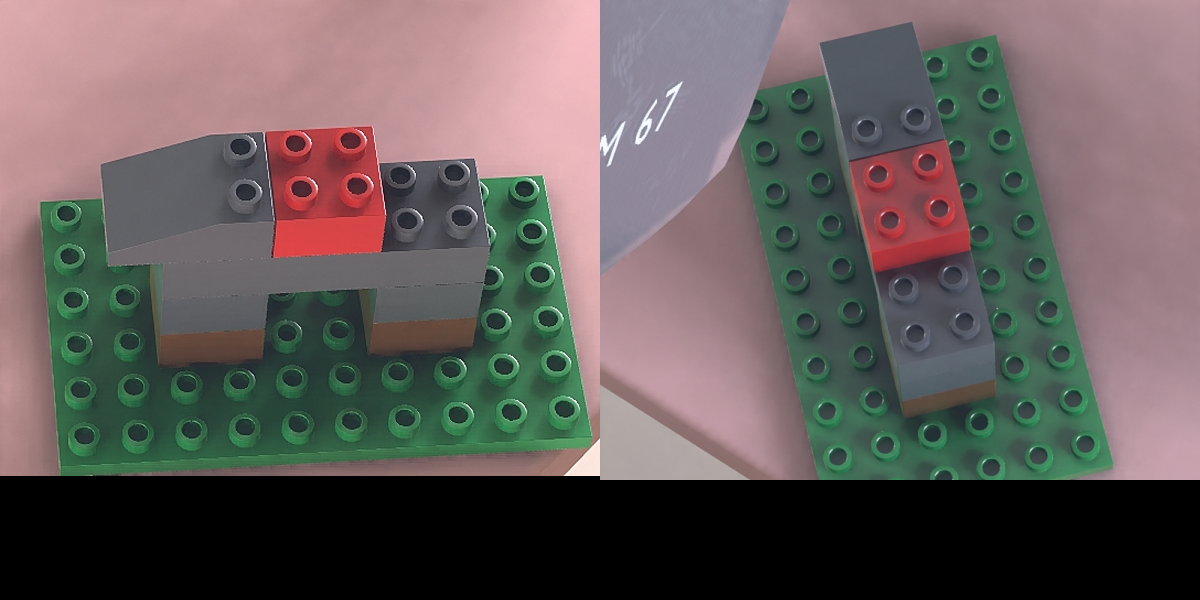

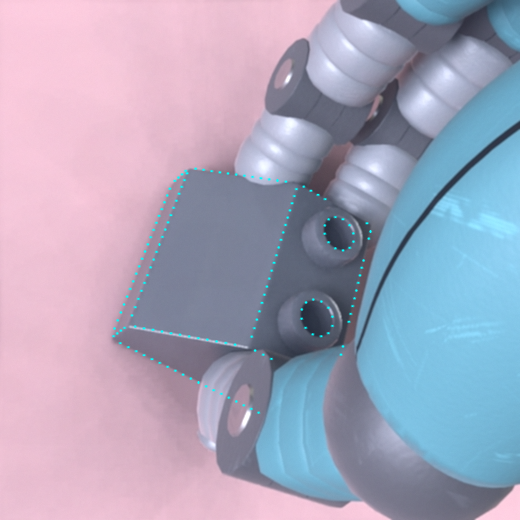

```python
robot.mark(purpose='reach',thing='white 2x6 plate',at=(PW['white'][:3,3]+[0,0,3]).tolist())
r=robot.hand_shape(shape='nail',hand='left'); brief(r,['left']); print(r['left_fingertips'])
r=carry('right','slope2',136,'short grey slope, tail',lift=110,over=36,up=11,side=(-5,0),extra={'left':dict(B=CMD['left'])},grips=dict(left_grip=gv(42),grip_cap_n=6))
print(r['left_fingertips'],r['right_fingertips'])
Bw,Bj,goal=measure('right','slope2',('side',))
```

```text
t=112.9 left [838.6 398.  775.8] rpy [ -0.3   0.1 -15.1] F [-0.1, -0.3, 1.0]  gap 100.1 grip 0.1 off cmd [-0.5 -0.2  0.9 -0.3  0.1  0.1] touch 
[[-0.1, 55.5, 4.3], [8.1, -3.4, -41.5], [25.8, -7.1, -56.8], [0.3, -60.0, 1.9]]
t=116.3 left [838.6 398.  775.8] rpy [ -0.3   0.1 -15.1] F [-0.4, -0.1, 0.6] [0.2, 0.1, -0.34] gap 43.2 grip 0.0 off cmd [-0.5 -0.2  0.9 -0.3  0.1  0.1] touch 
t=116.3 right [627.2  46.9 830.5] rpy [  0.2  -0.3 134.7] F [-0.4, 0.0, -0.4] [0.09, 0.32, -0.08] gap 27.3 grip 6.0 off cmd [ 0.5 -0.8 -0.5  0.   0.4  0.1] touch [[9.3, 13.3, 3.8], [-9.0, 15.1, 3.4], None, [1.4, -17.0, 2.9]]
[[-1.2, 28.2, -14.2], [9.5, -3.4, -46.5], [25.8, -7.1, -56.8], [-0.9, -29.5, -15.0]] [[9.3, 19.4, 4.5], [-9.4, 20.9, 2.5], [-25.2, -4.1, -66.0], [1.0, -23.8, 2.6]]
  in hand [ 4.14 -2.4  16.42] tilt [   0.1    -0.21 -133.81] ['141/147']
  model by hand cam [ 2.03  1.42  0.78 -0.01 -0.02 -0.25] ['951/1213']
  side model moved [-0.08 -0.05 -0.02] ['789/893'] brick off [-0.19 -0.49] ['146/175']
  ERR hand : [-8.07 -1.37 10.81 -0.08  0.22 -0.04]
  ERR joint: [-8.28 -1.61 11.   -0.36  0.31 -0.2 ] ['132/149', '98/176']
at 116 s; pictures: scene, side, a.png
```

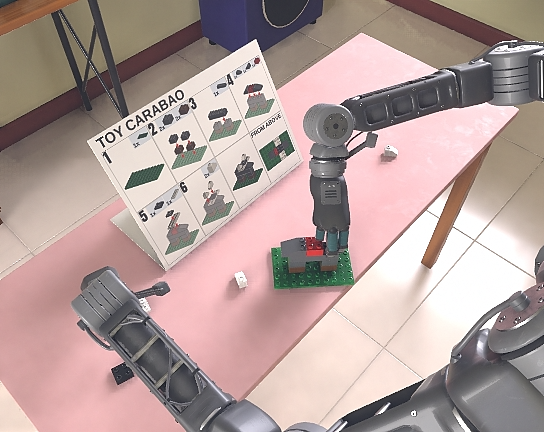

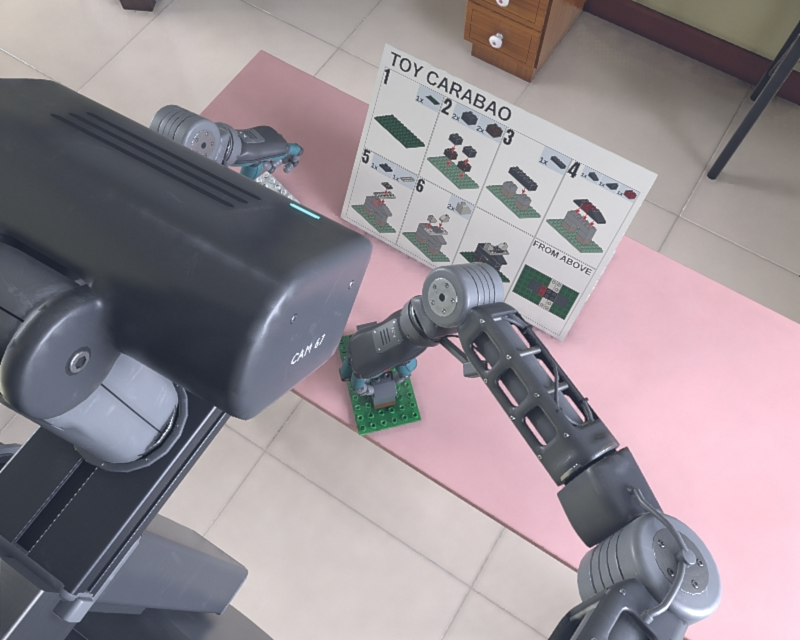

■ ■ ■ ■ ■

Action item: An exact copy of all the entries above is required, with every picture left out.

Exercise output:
```python
robot.mark(purpose='reach',thing='white 2x6 plate',at=(PW['white'][:3,3]+[0,0,3]).tolist())
r=robot.hand_shape(shape='nail',hand='left'); brief(r,['left']); print(r['left_fingertips'])
r=carry('right','slope2',136,'short grey slope, tail',lift=110,over=36,up=11,side=(-5,0),extra={'left':dict(B=CMD['left'])},grips=dict(left_grip=gv(42),grip_cap_n=6))
print(r['left_fingertips'],r['right_fingertips'])
Bw,Bj,goal=measure('right','slope2',('side',))
```

```text
t=112.9 left [838.6 398.  775.8] rpy [ -0.3   0.1 -15.1] F [-0.1, -0.3, 1.0]  gap 100.1 grip 0.1 off cmd [-0.5 -0.2  0.9 -0.3  0.1  0.1] touch 
[[-0.1, 55.5, 4.3], [8.1, -3.4, -41.5], [25.8, -7.1, -56.8], [0.3, -60.0, 1.9]]
t=116.3 left [838.6 398.  775.8] rpy [ -0.3   0.1 -15.1] F [-0.4, -0.1, 0.6] [0.2, 0.1, -0.34] gap 43.2 grip 0.0 off cmd [-0.5 -0.2  0.9 -0.3  0.1  0.1] touch 
t=116.3 right [627.2  46.9 830.5] rpy [  0.2  -0.3 134.7] F [-0.4, 0.0, -0.4] [0.09, 0.32, -0.08] gap 27.3 grip 6.0 off cmd [ 0.5 -0.8 -0.5  0.   0.4  0.1] touch [[9.3, 13.3, 3.8], [-9.0, 15.1, 3.4], None, [1.4, -17.0, 2.9]]
[[-1.2, 28.2, -14.2], [9.5, -3.4, -46.5], [25.8, -7.1, -56.8], [-0.9, -29.5, -15.0]] [[9.3, 19.4, 4.5], [-9.4, 20.9, 2.5], [-25.2, -4.1, -66.0], [1.0, -23.8, 2.6]]
  in hand [ 4.14 -2.4  16.42] tilt [   0.1    -0.21 -133.81] ['141/147']
  model by hand cam [ 2.03  1.42  0.78 -0.01 -0.02 -0.25] ['951/1213']
  side model moved [-0.08 -0.05 -0.02] ['789/893'] brick off [-0.19 -0.49] ['146/175']
  ERR hand : [-8.07 -1.37 10.81 -0.08  0.22 -0.04]
  ERR joint: [-8.28 -1.61 11.   -0.36  0.31 -0.2 ] ['132/149', '98/176']
at 116 s; pictures: scene, side, a.png
```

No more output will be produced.